Play continues until the guys play to score a kiss from JoJo. James T shoots, he scores! somehow. In all fairness, though, Luke is blowing these guys out of the water today.

Later that evening, Luke takes the first opportunity to get some alone time with JoJo, which ends with potentially the longest kiss to ever air on national television. Nice move. James T follows with some alone time himself, but takes a different approach - discussing with JoJo how he feels about everyone else (Jordan) character. Terrible move.

JoJo approaches Jordan, who swiftly realizes that he might be in the dog house. Like, the dog house is a terrible place to be in a long term relationship, better yet on THE BACHELORETTE! Wow, talk about the stress you'd be feeling if you're that guy. He immediately tries to reassure her, and heads into the house to let James T know how he feels.

Luke wins the rose by a landslide.

2 on 1 - Chase and Derek

Did I mention how terrible this type of date would be? You hear stuff all the time about how miserable it is to be a third wheel. It must be 100 times worse to both actually be competing for the same girl! I'm average as hell, I would feel hopeless.

Chase and Derek arrive with JoJo to yet another dance studio, where they learn they will be Tango-ing. Tangoing? Tangoeing? Forget it. The looks on their faces resemble something like "oh no".

I am completely certain that the producers of this show are genuinely despised by every man on this planet. Quote me. You allow them to go on the most extravagant, incredible date with one of the hottest girls alive, and then you turn around and make him ballroom dance with that same girl and ANOTHER GUY? I hate this show.

Back and forth, back and forth. She flip flops between guys faster than (I know you know at least one person that flip flops so I'll let you imagine that name and make fun of them).

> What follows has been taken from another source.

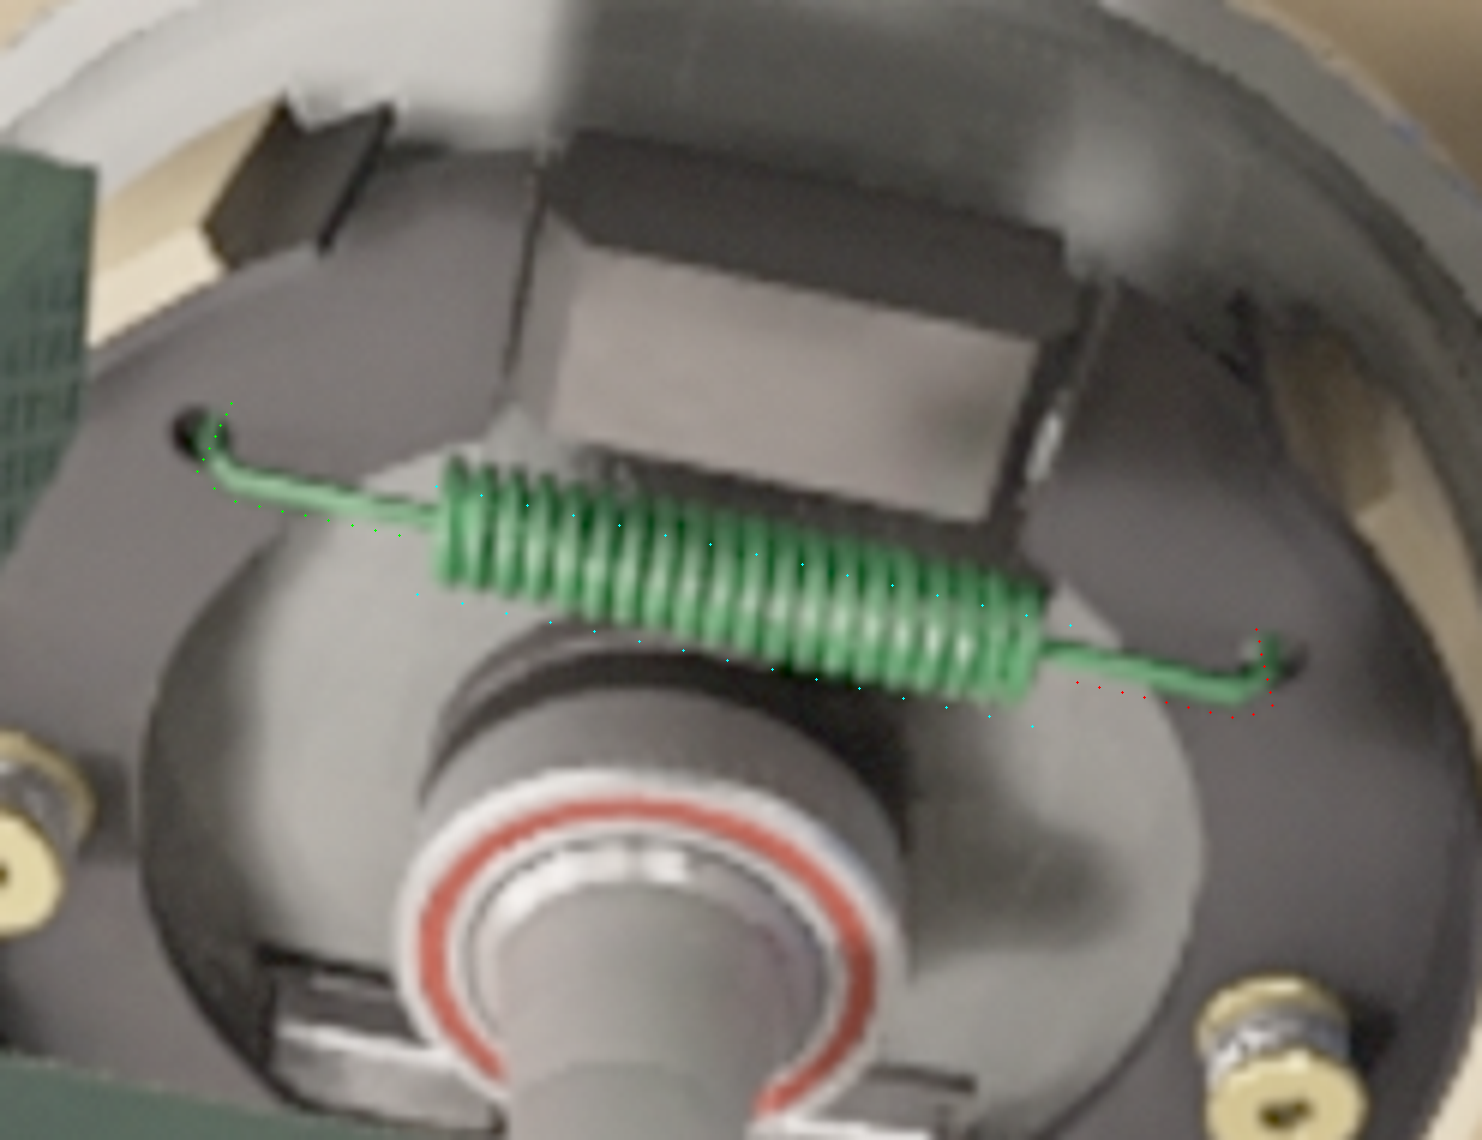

Derek soon gets some alone time. He tells her that he's falling for her, to which she replies, "I appreciate that". That's thank you. Which is the pinnacle of terrible responses. They kiss, because duh. Chase receives his alone time, which is nothing near the magnitude of Derek's. Somewhere in there, she brought up Ben, probably.

Breakdown of my thoughts over the next 5 minutes:

"Derek might just win this entire competition.."

"Did I just call this competition? So it's a marriage game? Wow"

"Wait, what?"

"Chase? Rose? Not Derek? Huh?"

I really thought Derek was going deep. What a rollercoaster. I can't believe I'm this invested in this show.

JoJo and company gather back at the house/villa/mansion for the cocktail party. During this, Alex pulls JoJo aside and reminds her (as if she wasn't totally aware) that he's not had a single one on one date with him, and that he's worried that he hasn't gotten an opportunity. My opinion? He should have thought of that when he applied for The Bachelorette at 5 foot 7.

Rose Ceremony

Luke and Chase already have roses. As the others line u to find out who receives the death penalty, JoJo goes white girl on us. After adorning both Jordan and Robby with roses, she breaks down and changes the rules. The producers bring in one more rose, and NOBODY GOES HOME.

I watch this show for the entertainment, not the love. I'm pretty disappointed that there was no heartbreak tonight. I mean, you don't watch reality TV because you actually want people to do good, do you? Nah, you dont.